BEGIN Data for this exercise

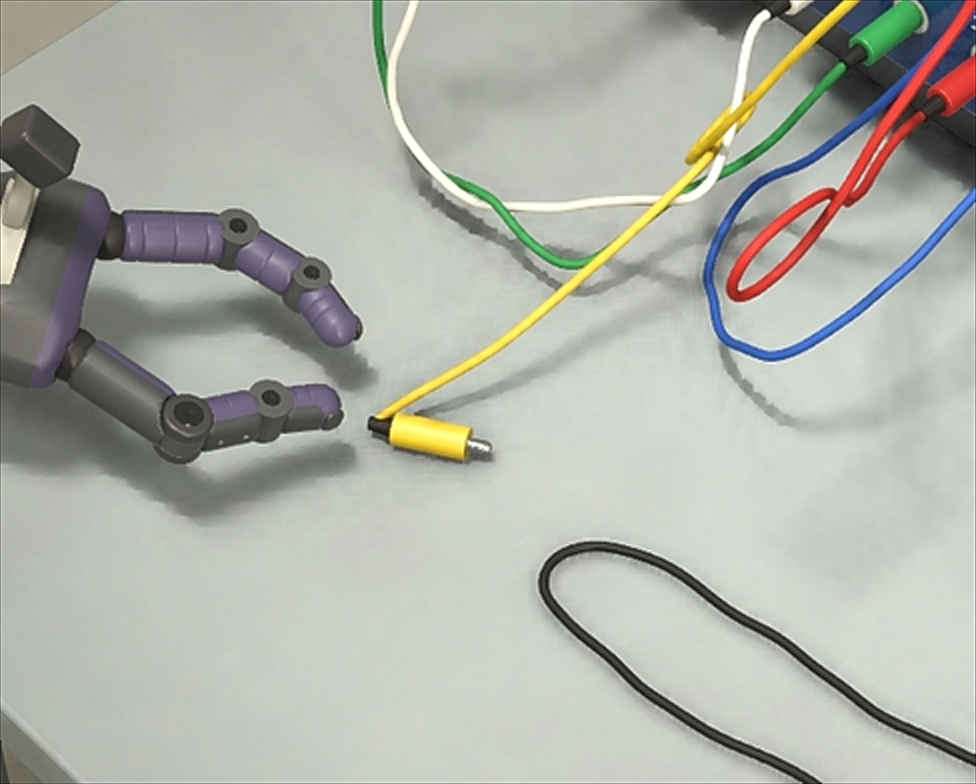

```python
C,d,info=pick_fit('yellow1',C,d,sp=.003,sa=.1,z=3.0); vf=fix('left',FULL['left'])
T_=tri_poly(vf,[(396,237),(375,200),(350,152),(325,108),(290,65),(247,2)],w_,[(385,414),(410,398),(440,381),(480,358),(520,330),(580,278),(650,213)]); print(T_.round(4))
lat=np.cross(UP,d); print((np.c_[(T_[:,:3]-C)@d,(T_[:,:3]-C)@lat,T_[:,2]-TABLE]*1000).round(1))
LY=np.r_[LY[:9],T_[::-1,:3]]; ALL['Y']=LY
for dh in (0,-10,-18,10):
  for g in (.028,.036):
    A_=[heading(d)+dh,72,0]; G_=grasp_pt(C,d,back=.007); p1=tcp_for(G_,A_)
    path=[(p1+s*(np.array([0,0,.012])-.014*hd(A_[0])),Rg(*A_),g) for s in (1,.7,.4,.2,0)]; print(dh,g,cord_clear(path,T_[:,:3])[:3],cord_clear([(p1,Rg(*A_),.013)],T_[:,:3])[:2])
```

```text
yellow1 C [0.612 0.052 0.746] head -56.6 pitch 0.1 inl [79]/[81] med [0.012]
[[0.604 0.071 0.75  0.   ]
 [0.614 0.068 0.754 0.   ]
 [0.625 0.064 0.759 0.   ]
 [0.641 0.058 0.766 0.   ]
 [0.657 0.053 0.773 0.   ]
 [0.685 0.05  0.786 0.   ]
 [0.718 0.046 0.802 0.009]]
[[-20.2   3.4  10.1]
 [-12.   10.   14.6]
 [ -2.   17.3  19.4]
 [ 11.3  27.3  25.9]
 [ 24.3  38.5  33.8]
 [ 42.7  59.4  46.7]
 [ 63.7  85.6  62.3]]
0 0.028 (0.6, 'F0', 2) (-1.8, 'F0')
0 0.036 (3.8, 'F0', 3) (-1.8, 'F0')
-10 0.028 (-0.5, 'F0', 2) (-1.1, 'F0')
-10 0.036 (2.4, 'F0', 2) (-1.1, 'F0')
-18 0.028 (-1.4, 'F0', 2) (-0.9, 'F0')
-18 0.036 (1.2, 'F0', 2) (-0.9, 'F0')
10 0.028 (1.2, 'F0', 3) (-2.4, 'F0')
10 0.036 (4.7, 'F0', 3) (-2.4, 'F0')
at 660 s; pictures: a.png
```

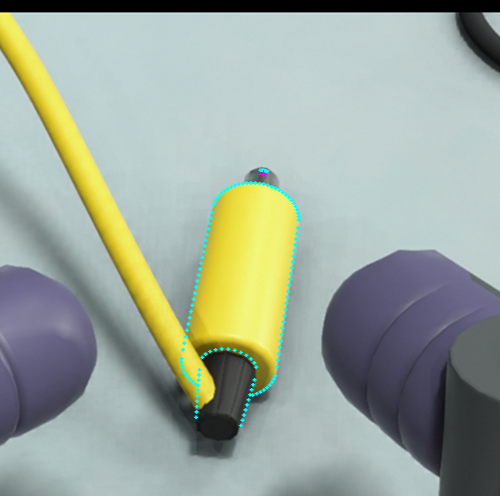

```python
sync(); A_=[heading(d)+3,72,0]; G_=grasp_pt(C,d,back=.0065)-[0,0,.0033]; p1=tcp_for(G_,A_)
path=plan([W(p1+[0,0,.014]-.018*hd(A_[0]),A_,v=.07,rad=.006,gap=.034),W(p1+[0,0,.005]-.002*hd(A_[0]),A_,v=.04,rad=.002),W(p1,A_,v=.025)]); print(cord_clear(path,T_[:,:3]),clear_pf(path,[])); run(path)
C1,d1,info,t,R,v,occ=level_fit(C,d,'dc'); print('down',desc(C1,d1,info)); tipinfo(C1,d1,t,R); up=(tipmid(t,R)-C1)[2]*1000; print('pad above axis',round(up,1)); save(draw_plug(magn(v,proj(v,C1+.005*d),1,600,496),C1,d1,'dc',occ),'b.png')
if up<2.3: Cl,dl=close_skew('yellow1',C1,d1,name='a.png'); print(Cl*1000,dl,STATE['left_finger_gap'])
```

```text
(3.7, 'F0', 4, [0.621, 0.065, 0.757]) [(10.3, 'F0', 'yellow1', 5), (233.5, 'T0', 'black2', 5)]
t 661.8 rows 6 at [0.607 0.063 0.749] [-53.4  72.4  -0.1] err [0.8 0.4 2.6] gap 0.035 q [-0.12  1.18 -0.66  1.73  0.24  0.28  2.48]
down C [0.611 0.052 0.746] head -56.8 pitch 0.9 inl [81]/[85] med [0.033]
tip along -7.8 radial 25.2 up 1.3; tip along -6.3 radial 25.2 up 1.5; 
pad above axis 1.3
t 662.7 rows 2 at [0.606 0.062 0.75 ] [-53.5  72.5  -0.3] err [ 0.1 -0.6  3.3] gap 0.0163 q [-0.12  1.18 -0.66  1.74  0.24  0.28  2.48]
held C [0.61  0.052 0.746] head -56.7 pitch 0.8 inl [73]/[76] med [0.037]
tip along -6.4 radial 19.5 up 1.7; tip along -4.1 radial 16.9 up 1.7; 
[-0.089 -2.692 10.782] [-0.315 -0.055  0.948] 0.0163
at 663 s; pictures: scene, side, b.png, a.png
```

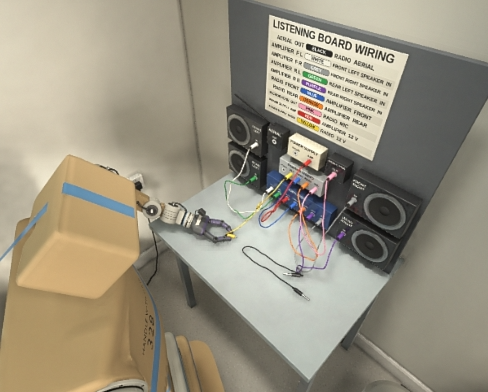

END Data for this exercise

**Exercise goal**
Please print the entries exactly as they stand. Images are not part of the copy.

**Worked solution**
```python
C,d,info=pick_fit('yellow1',C,d,sp=.003,sa=.1,z=3.0); vf=fix('left',FULL['left'])
T_=tri_poly(vf,[(396,237),(375,200),(350,152),(325,108),(290,65),(247,2)],w_,[(385,414),(410,398),(440,381),(480,358),(520,330),(580,278),(650,213)]); print(T_.round(4))
lat=np.cross(UP,d); print((np.c_[(T_[:,:3]-C)@d,(T_[:,:3]-C)@lat,T_[:,2]-TABLE]*1000).round(1))
LY=np.r_[LY[:9],T_[::-1,:3]]; ALL['Y']=LY
for dh in (0,-10,-18,10):
  for g in (.028,.036):
    A_=[heading(d)+dh,72,0]; G_=grasp_pt(C,d,back=.007); p1=tcp_for(G_,A_)
    path=[(p1+s*(np.array([0,0,.012])-.014*hd(A_[0])),Rg(*A_),g) for s in (1,.7,.4,.2,0)]; print(dh,g,cord_clear(path,T_[:,:3])[:3],cord_clear([(p1,Rg(*A_),.013)],T_[:,:3])[:2])
```

```text
yellow1 C [0.612 0.052 0.746] head -56.6 pitch 0.1 inl [79]/[81] med [0.012]
[[0.604 0.071 0.75  0.   ]
 [0.614 0.068 0.754 0.   ]
 [0.625 0.064 0.759 0.   ]
 [0.641 0.058 0.766 0.   ]
 [0.657 0.053 0.773 0.   ]
 [0.685 0.05  0.786 0.   ]
 [0.718 0.046 0.802 0.009]]
[[-20.2   3.4  10.1]
 [-12.   10.   14.6]
 [ -2.   17.3  19.4]
 [ 11.3  27.3  25.9]
 [ 24.3  38.5  33.8]
 [ 42.7  59.4  46.7]
 [ 63.7  85.6  62.3]]
0 0.028 (0.6, 'F0', 2) (-1.8, 'F0')
0 0.036 (3.8, 'F0', 3) (-1.8, 'F0')
-10 0.028 (-0.5, 'F0', 2) (-1.1, 'F0')
-10 0.036 (2.4, 'F0', 2) (-1.1, 'F0')
-18 0.028 (-1.4, 'F0', 2) (-0.9, 'F0')
-18 0.036 (1.2, 'F0', 2) (-0.9, 'F0')
10 0.028 (1.2, 'F0', 3) (-2.4, 'F0')
10 0.036 (4.7, 'F0', 3) (-2.4, 'F0')
at 660 s; pictures: a.png
```


```python
sync(); A_=[heading(d)+3,72,0]; G_=grasp_pt(C,d,back=.0065)-[0,0,.0033]; p1=tcp_for(G_,A_)
path=plan([W(p1+[0,0,.014]-.018*hd(A_[0]),A_,v=.07,rad=.006,gap=.034),W(p1+[0,0,.005]-.002*hd(A_[0]),A_,v=.04,rad=.002),W(p1,A_,v=.025)]); print(cord_clear(path,T_[:,:3]),clear_pf(path,[])); run(path)
C1,d1,info,t,R,v,occ=level_fit(C,d,'dc'); print('down',desc(C1,d1,info)); tipinfo(C1,d1,t,R); up=(tipmid(t,R)-C1)[2]*1000; print('pad above axis',round(up,1)); save(draw_plug(magn(v,proj(v,C1+.005*d),1,600,496),C1,d1,'dc',occ),'b.png')
if up<2.3: Cl,dl=close_skew('yellow1',C1,d1,name='a.png'); print(Cl*1000,dl,STATE['left_finger_gap'])
```

```text
(3.7, 'F0', 4, [0.621, 0.065, 0.757]) [(10.3, 'F0', 'yellow1', 5), (233.5, 'T0', 'black2', 5)]
t 661.8 rows 6 at [0.607 0.063 0.749] [-53.4  72.4  -0.1] err [0.8 0.4 2.6] gap 0.035 q [-0.12  1.18 -0.66  1.73  0.24  0.28  2.48]
down C [0.611 0.052 0.746] head -56.8 pitch 0.9 inl [81]/[85] med [0.033]
tip along -7.8 radial 25.2 up 1.3; tip along -6.3 radial 25.2 up 1.5; 
pad above axis 1.3
t 662.7 rows 2 at [0.606 0.062 0.75 ] [-53.5  72.5  -0.3] err [ 0.1 -0.6  3.3] gap 0.0163 q [-0.12  1.18 -0.66  1.74  0.24  0.28  2.48]
held C [0.61  0.052 0.746] head -56.7 pitch 0.8 inl [73]/[76] med [0.037]
tip along -6.4 radial 19.5 up 1.7; tip along -4.1 radial 16.9 up 1.7; 
[-0.089 -2.692 10.782] [-0.315 -0.055  0.948] 0.0163
at 663 s; pictures: scene, side, b.png, a.png
```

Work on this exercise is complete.